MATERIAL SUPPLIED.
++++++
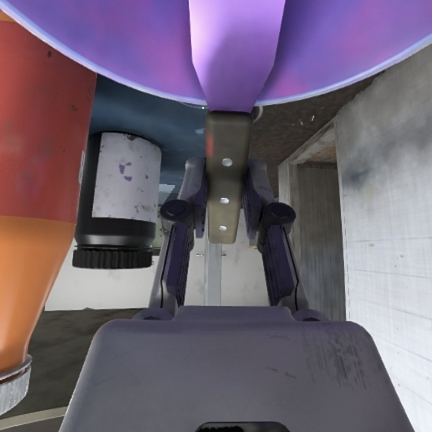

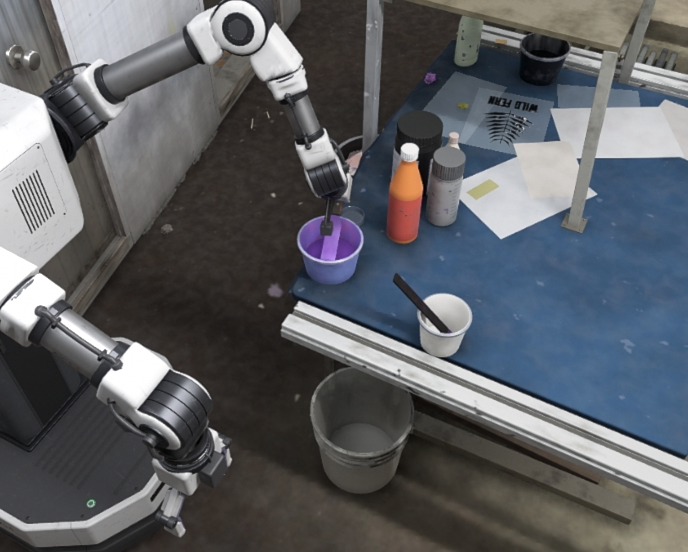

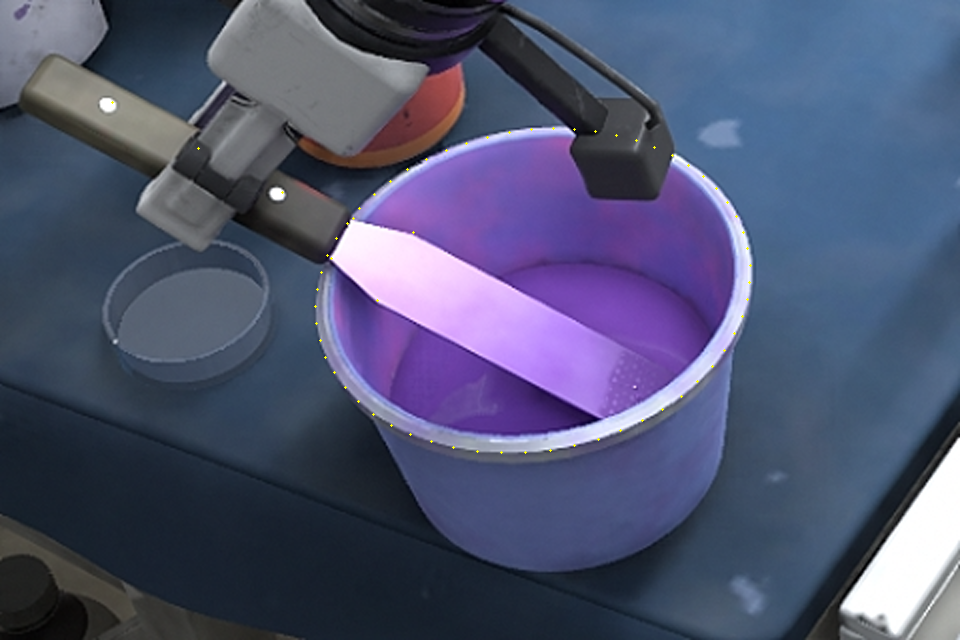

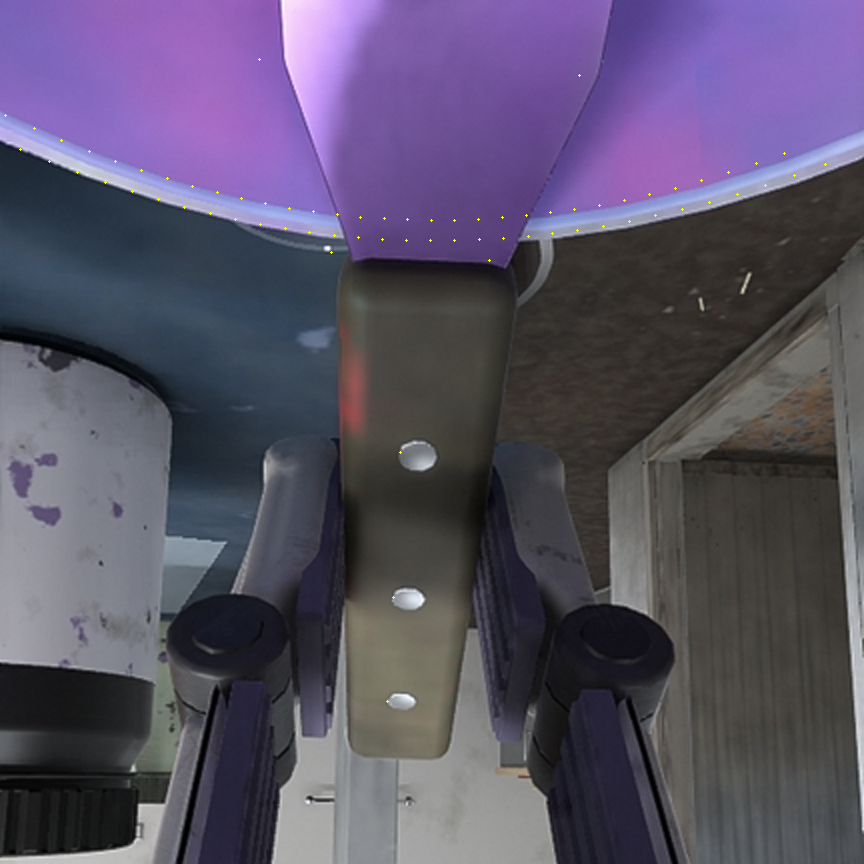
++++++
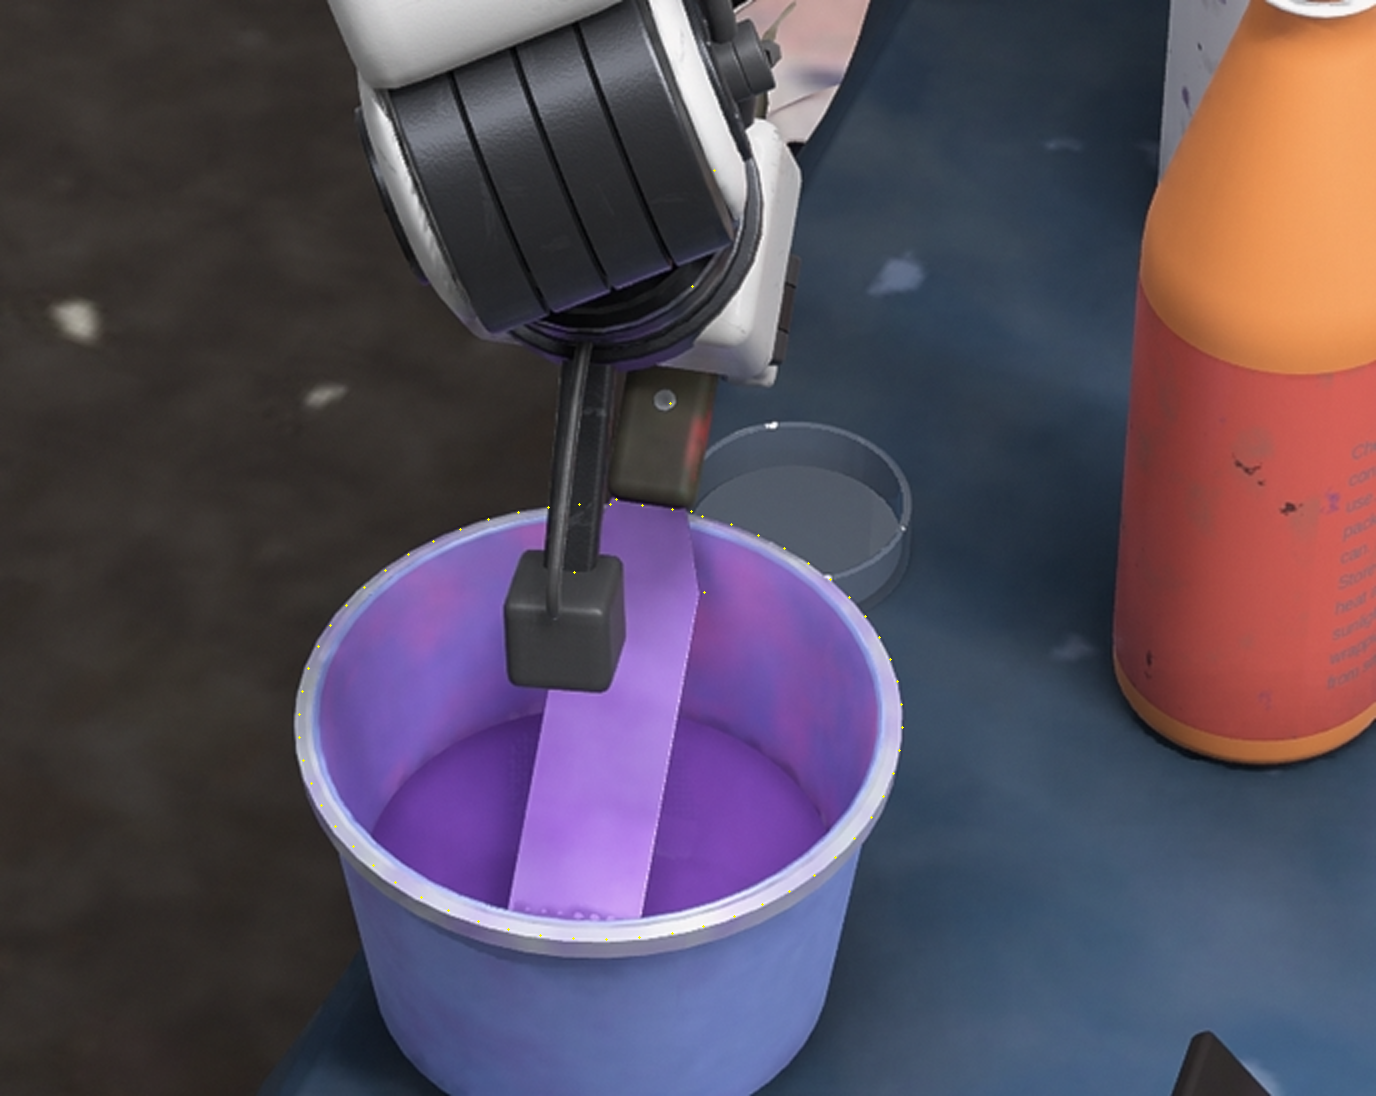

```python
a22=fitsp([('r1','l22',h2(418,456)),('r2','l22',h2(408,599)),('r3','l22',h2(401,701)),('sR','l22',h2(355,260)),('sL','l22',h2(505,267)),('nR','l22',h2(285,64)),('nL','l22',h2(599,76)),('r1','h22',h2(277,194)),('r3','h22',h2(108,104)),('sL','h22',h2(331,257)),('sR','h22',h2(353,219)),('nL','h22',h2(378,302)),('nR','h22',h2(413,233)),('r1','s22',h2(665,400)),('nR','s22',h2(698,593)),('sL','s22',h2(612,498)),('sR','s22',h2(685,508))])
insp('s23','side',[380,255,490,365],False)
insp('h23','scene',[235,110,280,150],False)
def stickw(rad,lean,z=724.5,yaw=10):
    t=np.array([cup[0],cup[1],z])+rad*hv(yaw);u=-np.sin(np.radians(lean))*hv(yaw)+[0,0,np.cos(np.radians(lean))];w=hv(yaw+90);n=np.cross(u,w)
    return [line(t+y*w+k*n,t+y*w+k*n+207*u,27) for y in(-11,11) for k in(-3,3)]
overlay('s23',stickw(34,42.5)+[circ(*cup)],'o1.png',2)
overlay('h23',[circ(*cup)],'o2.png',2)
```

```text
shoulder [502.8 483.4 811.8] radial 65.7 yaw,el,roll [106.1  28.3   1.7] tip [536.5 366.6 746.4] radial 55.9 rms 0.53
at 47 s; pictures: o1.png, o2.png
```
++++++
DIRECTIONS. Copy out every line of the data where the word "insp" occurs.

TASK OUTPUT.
insp('s23','side',[380,255,490,365],False)
insp('h23','scene',[235,110,280,150],False)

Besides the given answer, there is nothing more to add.